Archive for July 27th, 2005

July 27, 2005: 4:31 pm: Big Blunders, External PR

The Office of Corporate Counsel holds a lot of sway in many businesses, but isn’t immune to big PR blunders.

Many times, the office lawyer nixes promotional ideas for potential liability, and even parses your media communications for trivial little changes. That level of internal authority can give the J.D. a bulletproof mentality, especially when it comes to ignoring the expertise of the PR practitioner. Face it… when was the last time the boss told counsel to “hold off” while the public relations department pondered the action?

Well… it should have happened in Baltimore. A Greyhound bus crash injured 34 people there on Monday. While the victims were still hospitalized, Greyhound lawyers combed the hospital looking for people to sign a liability waiver — offering at least one person “medical expenses plus $2,500.”

I’m sure the corporate suits saw this as a no-brainer, and a way to avoid some costly suits. But the strategy did not sit well with passenger Chris Childs:

“I thought it was tacky. It basically matched how I feel about the company,” said Childs, 36, who has retained a lawyer. “I never figured somebody would offer you money on the day of the accident.”

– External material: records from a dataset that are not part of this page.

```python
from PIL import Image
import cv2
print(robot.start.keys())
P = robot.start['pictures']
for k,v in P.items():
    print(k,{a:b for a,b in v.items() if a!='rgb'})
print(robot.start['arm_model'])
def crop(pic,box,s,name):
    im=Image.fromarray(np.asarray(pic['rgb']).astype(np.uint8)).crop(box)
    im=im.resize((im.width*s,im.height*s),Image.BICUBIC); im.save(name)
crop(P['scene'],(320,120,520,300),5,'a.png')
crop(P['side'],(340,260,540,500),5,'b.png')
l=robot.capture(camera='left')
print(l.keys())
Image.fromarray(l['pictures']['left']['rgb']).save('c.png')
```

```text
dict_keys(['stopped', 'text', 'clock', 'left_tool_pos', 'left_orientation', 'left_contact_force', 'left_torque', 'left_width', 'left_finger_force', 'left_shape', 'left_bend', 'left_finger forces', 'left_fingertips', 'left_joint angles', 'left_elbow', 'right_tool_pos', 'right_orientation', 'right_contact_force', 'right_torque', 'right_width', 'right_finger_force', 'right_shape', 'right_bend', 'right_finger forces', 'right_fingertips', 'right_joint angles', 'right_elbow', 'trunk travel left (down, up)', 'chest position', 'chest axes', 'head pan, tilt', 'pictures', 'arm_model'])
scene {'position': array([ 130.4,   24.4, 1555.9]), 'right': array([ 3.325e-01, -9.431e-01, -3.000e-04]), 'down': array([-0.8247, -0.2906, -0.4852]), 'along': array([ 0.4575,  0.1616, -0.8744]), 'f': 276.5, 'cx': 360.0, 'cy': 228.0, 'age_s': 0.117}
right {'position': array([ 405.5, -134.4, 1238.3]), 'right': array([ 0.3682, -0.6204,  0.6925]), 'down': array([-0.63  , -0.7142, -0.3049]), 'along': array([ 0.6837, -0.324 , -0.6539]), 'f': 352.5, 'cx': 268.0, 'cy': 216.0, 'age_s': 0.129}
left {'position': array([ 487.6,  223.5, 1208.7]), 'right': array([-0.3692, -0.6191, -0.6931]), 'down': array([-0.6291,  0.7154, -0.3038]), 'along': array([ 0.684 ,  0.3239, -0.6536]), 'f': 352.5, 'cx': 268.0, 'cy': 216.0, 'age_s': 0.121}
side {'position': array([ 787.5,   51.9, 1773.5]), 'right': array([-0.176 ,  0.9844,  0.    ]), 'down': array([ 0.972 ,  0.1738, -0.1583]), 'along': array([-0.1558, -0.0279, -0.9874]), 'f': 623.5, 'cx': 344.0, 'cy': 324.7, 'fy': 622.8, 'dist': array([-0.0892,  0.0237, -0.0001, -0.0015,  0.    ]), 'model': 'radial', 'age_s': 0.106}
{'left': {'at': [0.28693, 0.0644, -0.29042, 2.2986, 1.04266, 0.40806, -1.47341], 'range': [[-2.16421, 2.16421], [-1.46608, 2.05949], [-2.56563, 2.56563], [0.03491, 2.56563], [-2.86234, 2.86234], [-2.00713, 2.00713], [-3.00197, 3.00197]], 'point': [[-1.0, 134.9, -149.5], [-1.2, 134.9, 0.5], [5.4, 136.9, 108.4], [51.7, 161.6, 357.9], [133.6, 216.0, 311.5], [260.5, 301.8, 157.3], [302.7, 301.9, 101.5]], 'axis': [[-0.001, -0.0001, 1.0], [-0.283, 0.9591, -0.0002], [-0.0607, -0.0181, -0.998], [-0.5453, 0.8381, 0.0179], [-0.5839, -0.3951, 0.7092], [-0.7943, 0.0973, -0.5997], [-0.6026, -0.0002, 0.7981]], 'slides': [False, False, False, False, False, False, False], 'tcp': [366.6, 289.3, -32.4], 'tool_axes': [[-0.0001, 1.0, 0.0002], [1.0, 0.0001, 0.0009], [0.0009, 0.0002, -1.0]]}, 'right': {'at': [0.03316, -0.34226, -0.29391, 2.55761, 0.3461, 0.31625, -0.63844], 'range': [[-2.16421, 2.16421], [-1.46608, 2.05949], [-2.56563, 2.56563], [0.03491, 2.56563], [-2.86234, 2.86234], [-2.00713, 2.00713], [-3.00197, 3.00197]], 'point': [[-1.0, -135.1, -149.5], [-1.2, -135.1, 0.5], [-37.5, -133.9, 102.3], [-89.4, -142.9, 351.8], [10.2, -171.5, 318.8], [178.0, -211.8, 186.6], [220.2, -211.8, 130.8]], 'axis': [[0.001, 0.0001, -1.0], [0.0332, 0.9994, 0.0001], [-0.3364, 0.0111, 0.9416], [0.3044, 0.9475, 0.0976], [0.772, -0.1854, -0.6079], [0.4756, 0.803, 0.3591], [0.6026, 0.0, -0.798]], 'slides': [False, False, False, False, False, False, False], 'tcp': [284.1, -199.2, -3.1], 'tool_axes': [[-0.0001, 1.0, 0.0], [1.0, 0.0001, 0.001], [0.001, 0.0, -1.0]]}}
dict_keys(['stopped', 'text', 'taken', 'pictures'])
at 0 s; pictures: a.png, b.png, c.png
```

Now, the company will spend an undetermined sum (in time and cash) to re-build a positive image. The bus crash is an accident, and can be forgiven. Sending the sharks into the E.R. is willful, and hard to forget.

In typical fashion, Greyhound’s PR representative had to clean up a mess long after the roads had re-opened:

When asked about Childs’ account, Greyhound spokeswoman Kim Plaskett said that any passengers who want to complain about customer service should call the customer-assistance line at 214-849-8966.

“I can’t confirm what happened in the emergency room,” said Plaskett.

“I can say Greyhound representatives did go to the hospital to make sure they were taken care of.”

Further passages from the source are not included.